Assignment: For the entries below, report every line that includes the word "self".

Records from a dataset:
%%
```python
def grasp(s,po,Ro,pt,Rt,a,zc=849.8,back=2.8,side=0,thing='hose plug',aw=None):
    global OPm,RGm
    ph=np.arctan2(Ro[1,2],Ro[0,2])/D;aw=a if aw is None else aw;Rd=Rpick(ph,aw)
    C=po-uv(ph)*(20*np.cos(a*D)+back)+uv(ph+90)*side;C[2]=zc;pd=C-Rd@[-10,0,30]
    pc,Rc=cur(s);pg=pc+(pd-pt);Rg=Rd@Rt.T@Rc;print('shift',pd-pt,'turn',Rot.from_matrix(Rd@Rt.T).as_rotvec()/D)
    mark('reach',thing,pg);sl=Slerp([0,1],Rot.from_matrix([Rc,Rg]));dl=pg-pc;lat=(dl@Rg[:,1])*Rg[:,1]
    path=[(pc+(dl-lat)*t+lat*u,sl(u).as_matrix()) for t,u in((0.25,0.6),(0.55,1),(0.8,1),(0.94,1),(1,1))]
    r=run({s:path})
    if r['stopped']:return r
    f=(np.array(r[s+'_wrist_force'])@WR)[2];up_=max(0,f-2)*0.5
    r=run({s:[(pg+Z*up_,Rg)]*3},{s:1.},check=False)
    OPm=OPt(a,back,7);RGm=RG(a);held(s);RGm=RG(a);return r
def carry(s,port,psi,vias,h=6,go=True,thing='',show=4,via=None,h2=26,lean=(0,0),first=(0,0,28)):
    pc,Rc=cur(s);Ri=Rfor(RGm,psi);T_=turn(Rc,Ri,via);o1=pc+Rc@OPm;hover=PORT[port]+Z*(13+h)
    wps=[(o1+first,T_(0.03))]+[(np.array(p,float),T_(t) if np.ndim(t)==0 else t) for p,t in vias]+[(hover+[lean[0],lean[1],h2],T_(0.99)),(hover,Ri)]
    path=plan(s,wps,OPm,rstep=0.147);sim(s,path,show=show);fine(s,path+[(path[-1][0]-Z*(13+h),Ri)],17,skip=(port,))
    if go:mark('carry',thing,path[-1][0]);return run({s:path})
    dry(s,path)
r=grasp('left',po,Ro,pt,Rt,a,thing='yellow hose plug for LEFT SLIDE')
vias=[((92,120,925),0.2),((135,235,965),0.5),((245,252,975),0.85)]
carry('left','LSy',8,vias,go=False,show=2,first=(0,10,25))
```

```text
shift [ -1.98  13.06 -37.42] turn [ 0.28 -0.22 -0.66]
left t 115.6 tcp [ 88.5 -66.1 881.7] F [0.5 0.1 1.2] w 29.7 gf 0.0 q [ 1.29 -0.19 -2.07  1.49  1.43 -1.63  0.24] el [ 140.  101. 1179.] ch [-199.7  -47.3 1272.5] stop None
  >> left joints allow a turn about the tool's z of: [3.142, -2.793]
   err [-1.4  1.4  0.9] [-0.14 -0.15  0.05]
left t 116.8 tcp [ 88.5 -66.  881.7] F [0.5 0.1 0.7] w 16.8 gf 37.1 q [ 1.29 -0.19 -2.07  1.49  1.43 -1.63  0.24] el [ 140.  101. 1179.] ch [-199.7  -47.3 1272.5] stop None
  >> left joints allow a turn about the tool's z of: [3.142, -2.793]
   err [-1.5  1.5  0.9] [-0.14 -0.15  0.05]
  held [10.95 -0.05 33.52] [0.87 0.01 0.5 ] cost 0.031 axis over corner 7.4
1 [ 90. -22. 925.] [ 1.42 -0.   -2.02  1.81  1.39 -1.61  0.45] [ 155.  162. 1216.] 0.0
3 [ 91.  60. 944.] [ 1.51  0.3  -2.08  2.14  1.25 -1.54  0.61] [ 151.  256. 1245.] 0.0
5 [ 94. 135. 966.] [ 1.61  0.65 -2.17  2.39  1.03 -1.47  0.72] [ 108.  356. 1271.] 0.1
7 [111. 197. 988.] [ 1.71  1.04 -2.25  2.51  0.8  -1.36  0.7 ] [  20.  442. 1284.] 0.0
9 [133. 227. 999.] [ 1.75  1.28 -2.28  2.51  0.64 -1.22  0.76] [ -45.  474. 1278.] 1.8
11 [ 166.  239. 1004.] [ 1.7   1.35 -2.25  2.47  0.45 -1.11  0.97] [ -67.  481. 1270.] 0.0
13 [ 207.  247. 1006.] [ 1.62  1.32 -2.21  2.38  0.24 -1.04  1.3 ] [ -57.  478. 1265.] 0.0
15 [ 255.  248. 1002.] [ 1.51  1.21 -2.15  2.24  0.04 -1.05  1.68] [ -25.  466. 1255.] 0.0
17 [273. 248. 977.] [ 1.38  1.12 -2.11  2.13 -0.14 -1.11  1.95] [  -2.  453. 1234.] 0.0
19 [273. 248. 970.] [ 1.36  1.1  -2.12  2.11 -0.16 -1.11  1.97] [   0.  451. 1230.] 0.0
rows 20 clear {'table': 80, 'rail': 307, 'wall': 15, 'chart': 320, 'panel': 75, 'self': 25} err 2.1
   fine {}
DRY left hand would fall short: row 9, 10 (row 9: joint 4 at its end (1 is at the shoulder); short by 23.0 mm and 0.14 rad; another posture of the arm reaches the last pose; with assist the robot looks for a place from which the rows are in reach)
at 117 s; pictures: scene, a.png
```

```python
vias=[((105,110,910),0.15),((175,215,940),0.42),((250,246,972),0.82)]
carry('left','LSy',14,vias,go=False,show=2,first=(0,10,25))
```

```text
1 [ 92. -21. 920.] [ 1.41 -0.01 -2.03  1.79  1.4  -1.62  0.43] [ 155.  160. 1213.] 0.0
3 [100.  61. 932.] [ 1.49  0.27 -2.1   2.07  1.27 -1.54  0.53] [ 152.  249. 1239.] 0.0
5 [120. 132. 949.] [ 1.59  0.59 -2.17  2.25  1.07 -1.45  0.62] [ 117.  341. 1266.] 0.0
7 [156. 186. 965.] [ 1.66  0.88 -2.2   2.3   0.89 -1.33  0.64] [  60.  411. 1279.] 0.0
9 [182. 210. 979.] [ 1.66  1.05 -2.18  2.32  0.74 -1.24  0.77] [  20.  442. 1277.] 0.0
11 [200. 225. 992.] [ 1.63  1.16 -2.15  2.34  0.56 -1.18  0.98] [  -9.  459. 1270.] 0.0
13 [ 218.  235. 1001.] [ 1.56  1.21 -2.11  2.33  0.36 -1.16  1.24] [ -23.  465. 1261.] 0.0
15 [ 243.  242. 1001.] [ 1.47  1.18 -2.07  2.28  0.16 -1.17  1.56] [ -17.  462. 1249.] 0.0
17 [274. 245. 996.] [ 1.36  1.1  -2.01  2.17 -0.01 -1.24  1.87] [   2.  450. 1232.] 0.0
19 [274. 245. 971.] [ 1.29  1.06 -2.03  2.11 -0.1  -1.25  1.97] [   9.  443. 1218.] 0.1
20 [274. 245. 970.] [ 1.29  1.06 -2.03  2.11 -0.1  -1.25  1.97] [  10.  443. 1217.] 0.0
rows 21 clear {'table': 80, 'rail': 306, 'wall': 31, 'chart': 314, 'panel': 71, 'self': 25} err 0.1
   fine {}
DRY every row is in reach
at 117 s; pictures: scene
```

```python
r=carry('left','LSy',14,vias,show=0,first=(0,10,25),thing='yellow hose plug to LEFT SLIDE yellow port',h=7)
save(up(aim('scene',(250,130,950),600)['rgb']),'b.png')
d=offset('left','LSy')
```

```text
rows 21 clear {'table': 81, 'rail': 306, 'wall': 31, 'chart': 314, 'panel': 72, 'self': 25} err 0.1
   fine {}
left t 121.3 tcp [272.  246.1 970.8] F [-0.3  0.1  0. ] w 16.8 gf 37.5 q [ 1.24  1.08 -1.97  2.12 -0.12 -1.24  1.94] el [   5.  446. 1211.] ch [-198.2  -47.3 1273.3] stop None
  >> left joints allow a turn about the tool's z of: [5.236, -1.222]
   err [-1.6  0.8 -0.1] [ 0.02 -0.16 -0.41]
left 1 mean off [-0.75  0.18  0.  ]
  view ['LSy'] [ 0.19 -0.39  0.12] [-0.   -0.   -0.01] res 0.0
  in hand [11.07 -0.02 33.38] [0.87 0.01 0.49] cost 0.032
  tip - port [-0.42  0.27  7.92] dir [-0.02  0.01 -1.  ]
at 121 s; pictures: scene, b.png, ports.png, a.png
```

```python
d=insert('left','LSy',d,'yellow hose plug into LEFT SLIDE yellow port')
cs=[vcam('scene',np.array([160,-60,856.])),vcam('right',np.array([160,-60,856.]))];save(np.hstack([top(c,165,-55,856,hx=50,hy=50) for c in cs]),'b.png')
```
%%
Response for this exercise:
rows 20 clear {'table': 80, 'rail': 307, 'wall': 15, 'chart': 320, 'panel': 75, 'self': 25} err 2.1
rows 21 clear {'table': 80, 'rail': 306, 'wall': 31, 'chart': 314, 'panel': 71, 'self': 25} err 0.1
rows 21 clear {'table': 81, 'rail': 306, 'wall': 31, 'chart': 314, 'panel': 72, 'self': 25} err 0.1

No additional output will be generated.